Momentos del ensayo de Segunda Sinfonía..., que será interpretada por muy jóvenes bailarines de la compañia. —Voy a estrenar un ballet sinfónico. Es una obra compleja por su estructura a partir de una sinfonía de Brahms, importante músico alemán; una pieza musicalmente muy fuerte, emocional, melódica, rítmica y expresiva. Y todo eso llevarlo a la danza es un reto muy grande. Como no tiene una historia ni un argumento, el objetivo es hacer visible la música; transportar la orquesta al escenario. Cada bailarín asumirá la función de un instrumento e irá componiendo lo que el espectador va escuchando. Es un diálogo muy intenso entre música y danza. En lo formal encaja en el contexto neoclásico, con tutús y en punta, con mucha fuerza y virtuosismo.
—Todos son figuras muy jóvenes, en vez de bailarines consagrados. ¿Por qué?
—El que sean bailarines noveles me place, porque me gusta descubrir ese diamantico que tiene cada bailarín cuando llega a una compañía, cuando quiere comerse el mundo y tiene inmensas ganas de bailar. ¿Qué mejor para un coreógrafo que tener la posibilidad de descubrir eso? La propuesta me la hizo Alicia. Ella me dijo: “Míralos, tómate tu tiempo. Si te sientes a gusto con ellos bien, si no lo cambiamos”. Y mira, desde que empecé excelente la energía. Claro, dentro del elenco también hay bailarines con más experiencia. La mezcla es buena, hay un balance, un equilibrio, que a mí me parece magnífico.
—Ya eres un visitante asiduo al Festival de La Habana...
—Eso es lo más fácil de explicar, porque me formé en Cuba, en la Escuela Nacional de Ballet, aunque mi carrera profesional la he realizado esencialmente en el extranjero. Sin embargo, nunca perdí el vínculo con mi país, que adoro, ni con Alicia y la compañía. Desde el año 1994 participo ininterrumpidamente en el Festival. A veces con una obra; otras, traigo mi compañía o vengo y bailo. Y ojalá que ese puente, lejos de cerrarse, permanezca firme. Para mí es una cosa natural regresar a mi Isla y que mi compañía me reciba.
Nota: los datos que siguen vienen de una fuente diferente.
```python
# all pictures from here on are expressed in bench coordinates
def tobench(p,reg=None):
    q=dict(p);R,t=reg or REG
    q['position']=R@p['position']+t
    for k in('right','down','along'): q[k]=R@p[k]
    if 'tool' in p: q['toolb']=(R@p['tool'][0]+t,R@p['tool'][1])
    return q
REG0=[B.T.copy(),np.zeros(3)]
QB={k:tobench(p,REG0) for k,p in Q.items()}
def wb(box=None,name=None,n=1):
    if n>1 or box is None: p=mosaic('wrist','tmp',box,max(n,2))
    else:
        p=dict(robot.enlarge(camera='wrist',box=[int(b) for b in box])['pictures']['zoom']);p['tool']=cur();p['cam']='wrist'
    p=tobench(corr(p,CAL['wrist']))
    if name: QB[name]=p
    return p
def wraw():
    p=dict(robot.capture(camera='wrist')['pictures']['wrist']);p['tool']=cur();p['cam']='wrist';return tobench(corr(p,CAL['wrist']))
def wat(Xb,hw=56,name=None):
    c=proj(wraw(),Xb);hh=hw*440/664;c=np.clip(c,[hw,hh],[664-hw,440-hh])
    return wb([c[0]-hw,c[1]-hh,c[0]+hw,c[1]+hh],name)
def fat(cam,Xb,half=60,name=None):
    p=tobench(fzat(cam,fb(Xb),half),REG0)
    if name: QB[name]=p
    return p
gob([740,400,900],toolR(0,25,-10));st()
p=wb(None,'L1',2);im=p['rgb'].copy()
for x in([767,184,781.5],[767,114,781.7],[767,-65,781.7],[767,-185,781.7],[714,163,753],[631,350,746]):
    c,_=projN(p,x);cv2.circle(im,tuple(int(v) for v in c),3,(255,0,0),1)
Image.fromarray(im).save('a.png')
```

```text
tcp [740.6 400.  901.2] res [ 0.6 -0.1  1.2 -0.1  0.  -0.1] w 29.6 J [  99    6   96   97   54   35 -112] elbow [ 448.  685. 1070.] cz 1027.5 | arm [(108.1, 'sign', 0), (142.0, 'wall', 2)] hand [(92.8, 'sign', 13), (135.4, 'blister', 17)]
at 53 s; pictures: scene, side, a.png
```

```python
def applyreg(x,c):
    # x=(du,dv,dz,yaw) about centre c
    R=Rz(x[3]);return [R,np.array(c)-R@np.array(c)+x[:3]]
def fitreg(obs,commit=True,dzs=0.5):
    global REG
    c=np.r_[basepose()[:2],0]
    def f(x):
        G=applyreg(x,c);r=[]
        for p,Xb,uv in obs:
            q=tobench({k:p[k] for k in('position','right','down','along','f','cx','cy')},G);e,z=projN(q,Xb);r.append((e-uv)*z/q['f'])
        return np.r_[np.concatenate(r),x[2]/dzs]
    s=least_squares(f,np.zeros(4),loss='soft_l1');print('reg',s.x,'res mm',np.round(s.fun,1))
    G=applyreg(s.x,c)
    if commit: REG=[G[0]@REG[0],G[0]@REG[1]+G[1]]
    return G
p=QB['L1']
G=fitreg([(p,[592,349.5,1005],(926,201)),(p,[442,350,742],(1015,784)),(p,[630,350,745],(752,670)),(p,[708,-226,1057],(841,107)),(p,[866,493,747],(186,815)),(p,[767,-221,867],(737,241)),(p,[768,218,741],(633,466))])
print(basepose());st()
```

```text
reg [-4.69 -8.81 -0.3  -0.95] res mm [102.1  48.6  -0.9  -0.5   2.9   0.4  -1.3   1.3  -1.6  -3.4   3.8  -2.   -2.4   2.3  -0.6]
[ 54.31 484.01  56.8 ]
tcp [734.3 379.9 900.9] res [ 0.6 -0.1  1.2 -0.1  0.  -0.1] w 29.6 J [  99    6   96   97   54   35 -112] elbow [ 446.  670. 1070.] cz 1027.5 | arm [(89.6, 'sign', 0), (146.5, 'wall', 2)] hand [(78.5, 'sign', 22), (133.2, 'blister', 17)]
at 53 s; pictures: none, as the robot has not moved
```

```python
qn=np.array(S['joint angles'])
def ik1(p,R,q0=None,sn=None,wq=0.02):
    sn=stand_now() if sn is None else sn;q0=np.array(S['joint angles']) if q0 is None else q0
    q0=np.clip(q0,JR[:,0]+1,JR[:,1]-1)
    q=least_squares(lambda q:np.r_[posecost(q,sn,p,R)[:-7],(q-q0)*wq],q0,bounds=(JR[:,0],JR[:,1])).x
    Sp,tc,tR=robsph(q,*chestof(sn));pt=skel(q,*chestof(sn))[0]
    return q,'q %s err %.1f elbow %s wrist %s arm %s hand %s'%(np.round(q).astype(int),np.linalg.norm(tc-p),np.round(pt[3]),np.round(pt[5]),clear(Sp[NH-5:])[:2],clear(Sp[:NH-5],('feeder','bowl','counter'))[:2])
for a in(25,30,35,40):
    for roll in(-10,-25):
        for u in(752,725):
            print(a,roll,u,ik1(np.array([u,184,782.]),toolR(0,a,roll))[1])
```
Creo que la ganancia es mutua: de cierta manera yo traigo el quehacer artístico de Europa (específicamente de Alemania), y me llevo mucha experiencia.
—Mientras ensayabas tenías a tu lado a la maestra Aurora Bosch. En verdad, un lujo...
—Lo más grande que le puede suceder a un bailarín es que siempre pueda tener referencias de la persona que te formó. Aurora me graduó, pero nunca perdimos el vínculo, ni la comunicación. Recuerdo que cuando tenía 14 años hice una coreografía y tanto ella como su hermana Martha me ayudaron inmensamente. No lo vieron como una majadería de un adolescente que quería sobresalir, sino que esa necesidad de expresarme que debía ser apoyada. Aurora siempre siguió mis pasos. Y no solo eso, sino que me dio un consejo cuando lo necesitaba, me orientó, me sugirió, y todavía lo sigue haciendo. Yo, por mi parte, le comento mis obras y mis proyectos.
«Por supuesto, que verla sentada ahora a mi lado me llena de orgullo, por lo que representa para la danza cubana y mundial, pero es parte de ese diálogo permanente que hemos mantenido. Eso vale mucho».
—¿Satisfecho?
—Sí, no puedo quejarme. Vivo entre dos mundos, pero no puedo imaginarme lejos de Cuba. No podría existir sin regresar y compartir con mis padres, mis abuelos, mis hermanos, mis amigos, con mi gente, lo que me está sucediendo como ser humano y como artista. Del mismo modo que la vida me ha dado la posibilidad de conocer otras compañías, de comparar, también me ha posibilitado valorar en su justa medida lo que tenemos en Cuba y mi formación, me ha permitido mantener mis principios, mis ideales, mis raíces, mi gusto por el arte. Esa es la mayor felicidad. Que haya momentos mejores y peores, decepciones y alegrías, es parte de nuestra existencia. Quiero vivir, crear, tengo la cabeza llena de pasos y de ballets que quiero hacer. Espero que el tiempo me alcance para hacerlo todo.